Dietitians Dish – October 07, 2019
Go vegetarian or give a boost to any meal –
with EGGPLANT!
Whether you are looking for a tasty side dish for Italian night or want to add a boost of nutrients to fill you up without a lot of calories, eggplant is the answer!
Many people don’t know how to select or prepare eggplants, so they don’t buy them. Eggplants are actually very easy to use and versatile –
they can be baked, grilled, roasted, microwaved or fried.
Their texture can be creamy or meaty, depending on how it’s prepared. As for the flavor profile, it is pleasantly bitter but absorbs flavors from other ingredients.
Selection
Pick eggplants that:
- Are firm (without soft spots, scars, or blemishes)
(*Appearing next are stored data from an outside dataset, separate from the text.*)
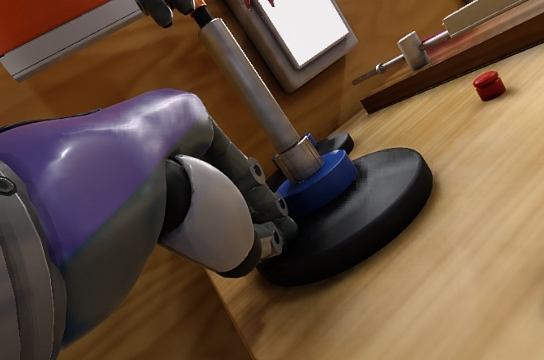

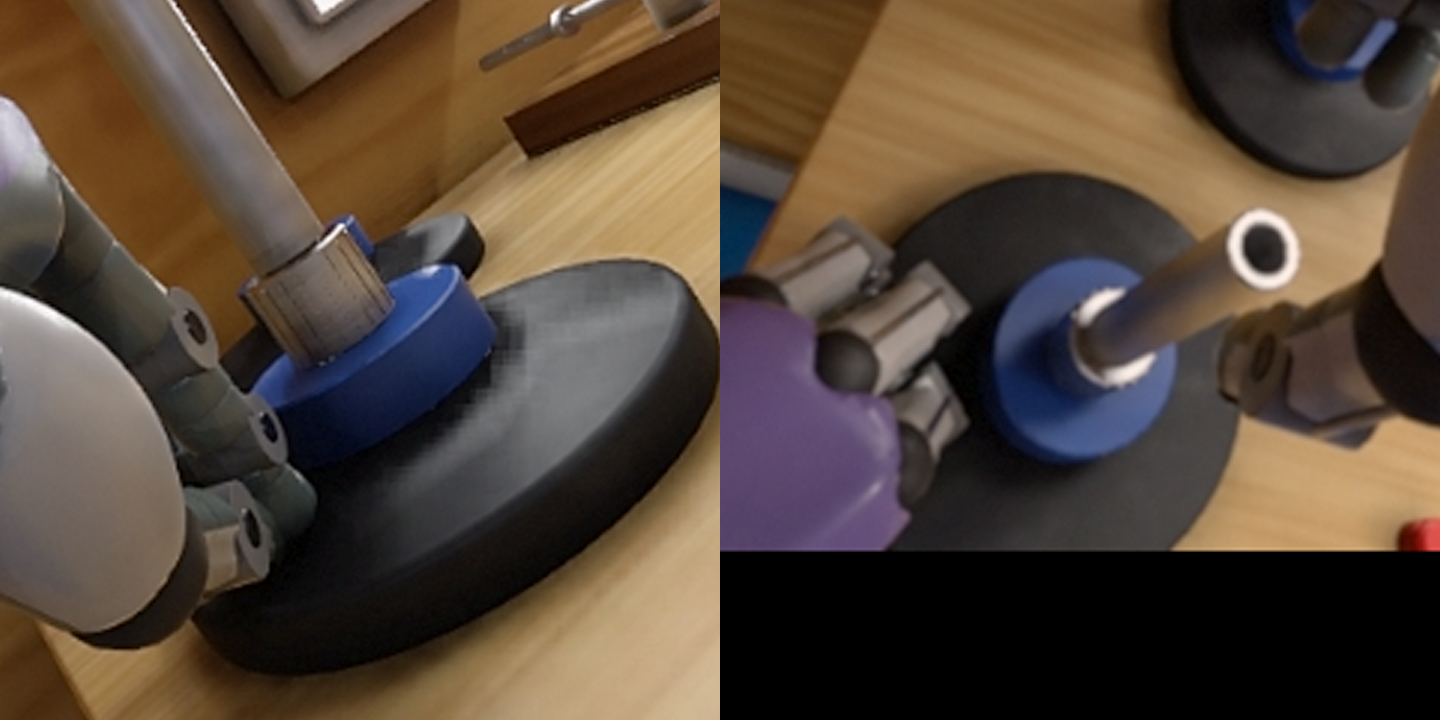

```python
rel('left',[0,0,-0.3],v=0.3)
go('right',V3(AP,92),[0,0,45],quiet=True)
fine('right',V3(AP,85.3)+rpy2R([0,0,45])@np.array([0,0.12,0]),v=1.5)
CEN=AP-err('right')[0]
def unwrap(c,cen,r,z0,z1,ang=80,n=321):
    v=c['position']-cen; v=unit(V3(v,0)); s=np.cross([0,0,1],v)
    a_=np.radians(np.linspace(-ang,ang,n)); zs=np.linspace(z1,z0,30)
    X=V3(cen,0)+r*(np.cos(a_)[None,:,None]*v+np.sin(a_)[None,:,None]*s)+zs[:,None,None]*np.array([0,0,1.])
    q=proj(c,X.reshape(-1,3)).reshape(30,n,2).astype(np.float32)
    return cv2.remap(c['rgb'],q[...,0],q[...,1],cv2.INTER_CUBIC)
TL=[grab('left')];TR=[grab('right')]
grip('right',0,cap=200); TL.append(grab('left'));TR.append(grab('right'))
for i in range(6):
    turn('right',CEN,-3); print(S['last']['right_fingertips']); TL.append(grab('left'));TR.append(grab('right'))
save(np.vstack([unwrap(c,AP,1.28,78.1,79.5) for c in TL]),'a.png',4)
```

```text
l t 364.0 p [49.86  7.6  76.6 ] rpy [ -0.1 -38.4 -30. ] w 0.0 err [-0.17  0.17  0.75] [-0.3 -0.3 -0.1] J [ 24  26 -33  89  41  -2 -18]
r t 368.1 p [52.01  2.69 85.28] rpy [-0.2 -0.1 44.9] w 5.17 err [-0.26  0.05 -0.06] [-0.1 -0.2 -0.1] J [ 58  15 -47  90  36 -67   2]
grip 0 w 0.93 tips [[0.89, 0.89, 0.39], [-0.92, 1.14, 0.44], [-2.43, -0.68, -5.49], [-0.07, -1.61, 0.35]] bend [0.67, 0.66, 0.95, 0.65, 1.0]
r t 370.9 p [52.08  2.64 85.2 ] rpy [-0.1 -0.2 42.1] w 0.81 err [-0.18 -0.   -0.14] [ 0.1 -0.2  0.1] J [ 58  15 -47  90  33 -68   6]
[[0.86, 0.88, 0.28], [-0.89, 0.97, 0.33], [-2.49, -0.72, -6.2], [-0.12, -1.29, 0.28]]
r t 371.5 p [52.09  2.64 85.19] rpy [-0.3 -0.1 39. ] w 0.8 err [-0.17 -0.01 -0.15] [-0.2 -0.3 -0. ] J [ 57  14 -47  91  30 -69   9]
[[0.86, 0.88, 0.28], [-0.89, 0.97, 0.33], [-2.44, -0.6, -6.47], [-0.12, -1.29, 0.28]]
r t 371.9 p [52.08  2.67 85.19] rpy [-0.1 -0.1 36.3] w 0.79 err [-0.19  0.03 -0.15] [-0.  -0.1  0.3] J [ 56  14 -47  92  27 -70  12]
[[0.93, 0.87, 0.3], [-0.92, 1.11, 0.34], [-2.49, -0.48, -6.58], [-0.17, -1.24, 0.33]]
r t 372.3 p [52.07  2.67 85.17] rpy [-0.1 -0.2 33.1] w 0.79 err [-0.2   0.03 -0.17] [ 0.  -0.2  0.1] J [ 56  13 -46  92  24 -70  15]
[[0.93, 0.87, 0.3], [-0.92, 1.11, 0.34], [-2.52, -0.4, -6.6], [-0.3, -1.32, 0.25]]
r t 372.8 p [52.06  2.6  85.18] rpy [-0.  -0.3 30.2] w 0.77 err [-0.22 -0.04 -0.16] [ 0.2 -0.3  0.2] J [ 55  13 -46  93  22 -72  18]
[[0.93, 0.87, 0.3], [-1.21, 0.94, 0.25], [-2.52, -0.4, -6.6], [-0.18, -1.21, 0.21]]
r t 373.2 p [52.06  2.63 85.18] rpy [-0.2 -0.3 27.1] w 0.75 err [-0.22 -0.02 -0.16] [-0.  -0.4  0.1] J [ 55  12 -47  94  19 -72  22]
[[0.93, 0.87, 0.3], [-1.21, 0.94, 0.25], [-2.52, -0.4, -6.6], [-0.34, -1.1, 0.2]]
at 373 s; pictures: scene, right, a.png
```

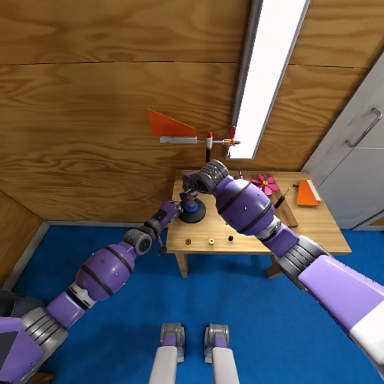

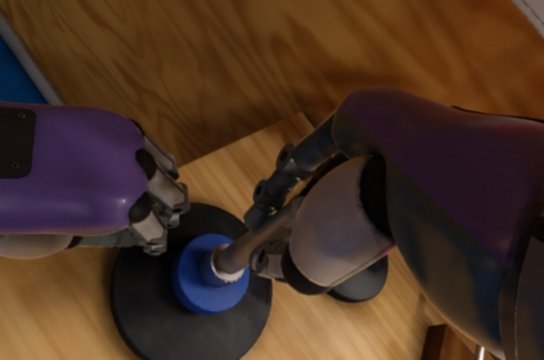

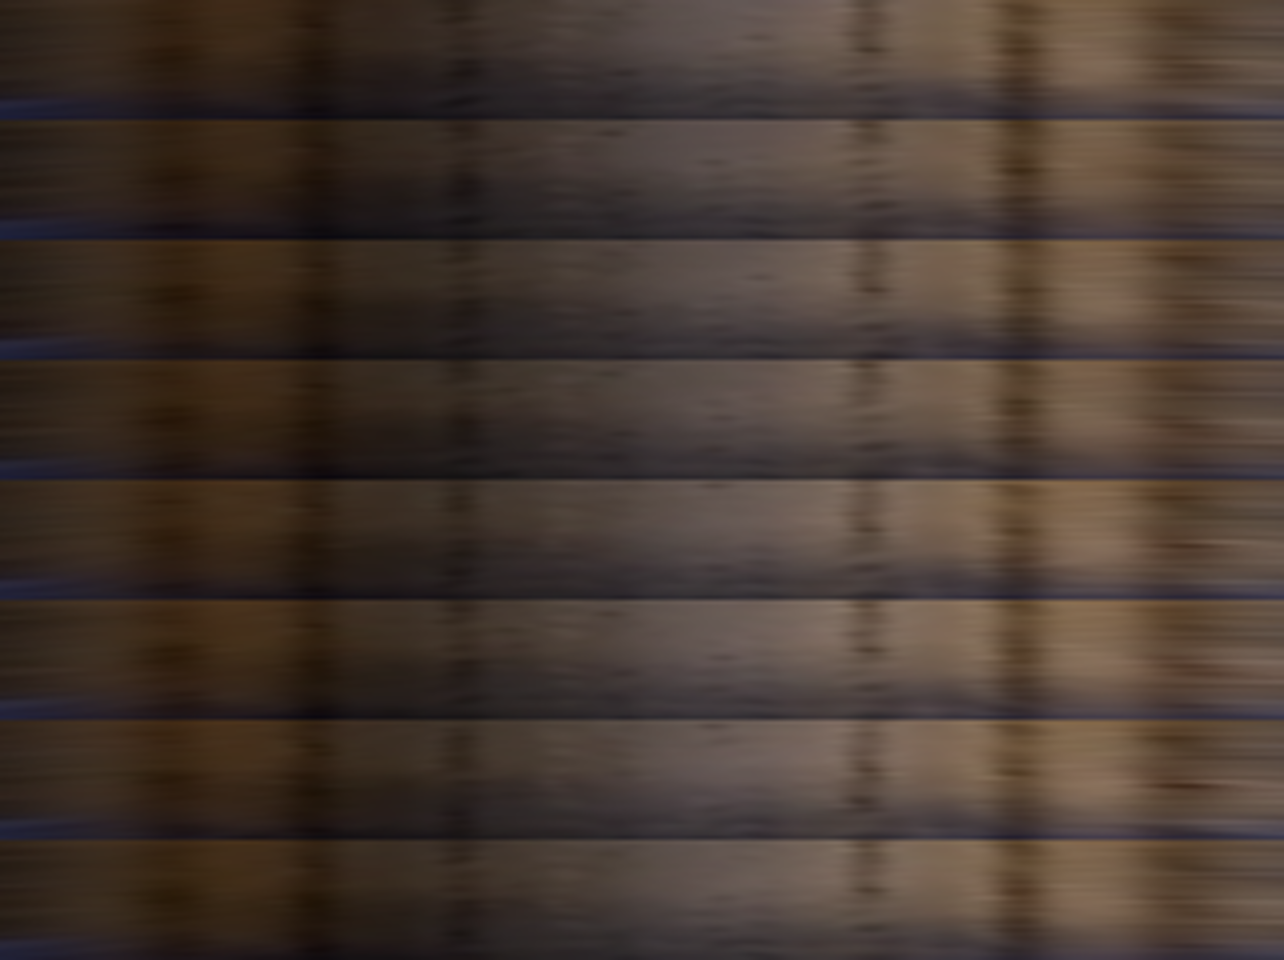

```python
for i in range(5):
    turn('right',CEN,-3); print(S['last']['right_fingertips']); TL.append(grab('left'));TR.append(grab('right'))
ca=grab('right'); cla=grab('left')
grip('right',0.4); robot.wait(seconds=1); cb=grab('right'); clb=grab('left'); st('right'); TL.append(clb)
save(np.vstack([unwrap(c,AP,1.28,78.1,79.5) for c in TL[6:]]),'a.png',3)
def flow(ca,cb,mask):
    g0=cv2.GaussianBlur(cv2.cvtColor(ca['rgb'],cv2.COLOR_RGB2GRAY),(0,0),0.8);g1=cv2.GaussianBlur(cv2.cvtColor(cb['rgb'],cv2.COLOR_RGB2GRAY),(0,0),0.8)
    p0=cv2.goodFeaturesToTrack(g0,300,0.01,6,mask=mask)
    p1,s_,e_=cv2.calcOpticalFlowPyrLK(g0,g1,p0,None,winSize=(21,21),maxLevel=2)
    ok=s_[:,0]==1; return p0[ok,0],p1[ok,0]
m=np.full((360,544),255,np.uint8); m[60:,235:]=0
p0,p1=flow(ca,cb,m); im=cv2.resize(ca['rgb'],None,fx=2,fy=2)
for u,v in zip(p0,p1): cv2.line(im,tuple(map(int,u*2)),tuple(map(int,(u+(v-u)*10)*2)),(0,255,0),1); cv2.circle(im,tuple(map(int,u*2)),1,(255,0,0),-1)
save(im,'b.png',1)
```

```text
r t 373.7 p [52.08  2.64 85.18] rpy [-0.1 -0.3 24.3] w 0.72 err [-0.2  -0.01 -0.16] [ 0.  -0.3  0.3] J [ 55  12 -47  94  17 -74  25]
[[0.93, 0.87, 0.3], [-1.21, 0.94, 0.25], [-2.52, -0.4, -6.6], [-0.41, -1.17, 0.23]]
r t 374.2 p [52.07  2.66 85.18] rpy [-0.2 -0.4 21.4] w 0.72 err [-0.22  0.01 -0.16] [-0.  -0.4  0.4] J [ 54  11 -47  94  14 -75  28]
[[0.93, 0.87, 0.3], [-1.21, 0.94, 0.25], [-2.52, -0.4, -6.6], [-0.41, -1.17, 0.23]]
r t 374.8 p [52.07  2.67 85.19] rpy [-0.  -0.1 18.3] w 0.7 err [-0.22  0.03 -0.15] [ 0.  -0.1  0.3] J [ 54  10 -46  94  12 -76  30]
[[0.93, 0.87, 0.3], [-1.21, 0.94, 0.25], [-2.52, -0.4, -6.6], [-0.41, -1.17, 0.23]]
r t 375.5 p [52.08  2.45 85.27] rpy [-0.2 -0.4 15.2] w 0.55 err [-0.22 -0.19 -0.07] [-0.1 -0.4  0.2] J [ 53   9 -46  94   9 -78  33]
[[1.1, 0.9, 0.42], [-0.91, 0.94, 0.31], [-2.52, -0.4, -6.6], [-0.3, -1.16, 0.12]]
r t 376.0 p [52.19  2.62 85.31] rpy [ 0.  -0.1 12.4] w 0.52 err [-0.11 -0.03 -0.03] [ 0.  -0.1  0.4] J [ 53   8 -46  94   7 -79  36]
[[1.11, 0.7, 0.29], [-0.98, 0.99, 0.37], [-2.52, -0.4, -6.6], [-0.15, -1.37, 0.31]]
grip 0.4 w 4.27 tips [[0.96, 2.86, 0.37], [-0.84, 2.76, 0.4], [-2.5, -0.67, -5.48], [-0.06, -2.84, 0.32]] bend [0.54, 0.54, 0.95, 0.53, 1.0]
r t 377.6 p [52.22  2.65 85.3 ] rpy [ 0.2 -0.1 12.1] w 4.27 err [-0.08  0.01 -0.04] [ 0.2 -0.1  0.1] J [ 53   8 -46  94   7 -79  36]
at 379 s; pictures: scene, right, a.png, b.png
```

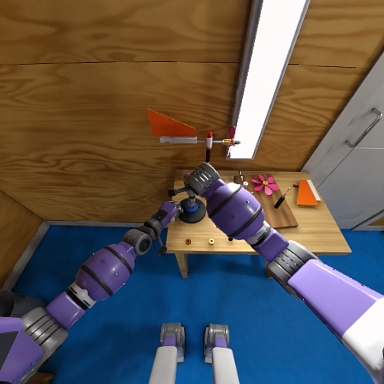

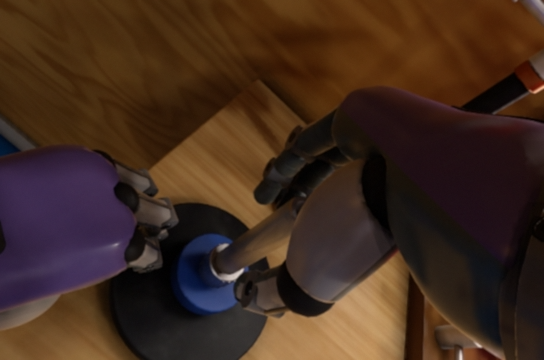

- Have a vibrant color, plus smooth and shiny skin.
Storage
- Store eggplants in a sealed plastic bag in the refrigerator crisper drawer for up to 1 week.
- Wash and cut only when you are ready to use them.
Nutrition Benefits
A 1 cup serving has:
- 20 calories
- No fat, cholesterol or sodium
- 8% daily value of dietary fiber
- High levels of folic acid and potassium
Italian Roasted Eggplant
Ingredients:
- 2 small eggplants
- 1 cup spaghetti sauce
- 1/2 cup shredded parmesan cheese
- Cooking spray or olive oil
Directions:
- Preheat to 350°F. Prepare a baking pan with cooking spray or olive oil.
- Wash, and then slice off stem of the eggplant. Cut into 1/2-inch-thick slices. Place slices in a single layer in the prepared pan. Spoon sauce over each slice.
- Bake the slices for 15-20 minutes. Remove from the oven and sprinkle cheese on top of each slice. Return to the oven to cook for 10-15 minutes more, or until eggplant is soft.
RECIPE VARIATION: Swap the spaghetti sauce for fresh slices of tomato.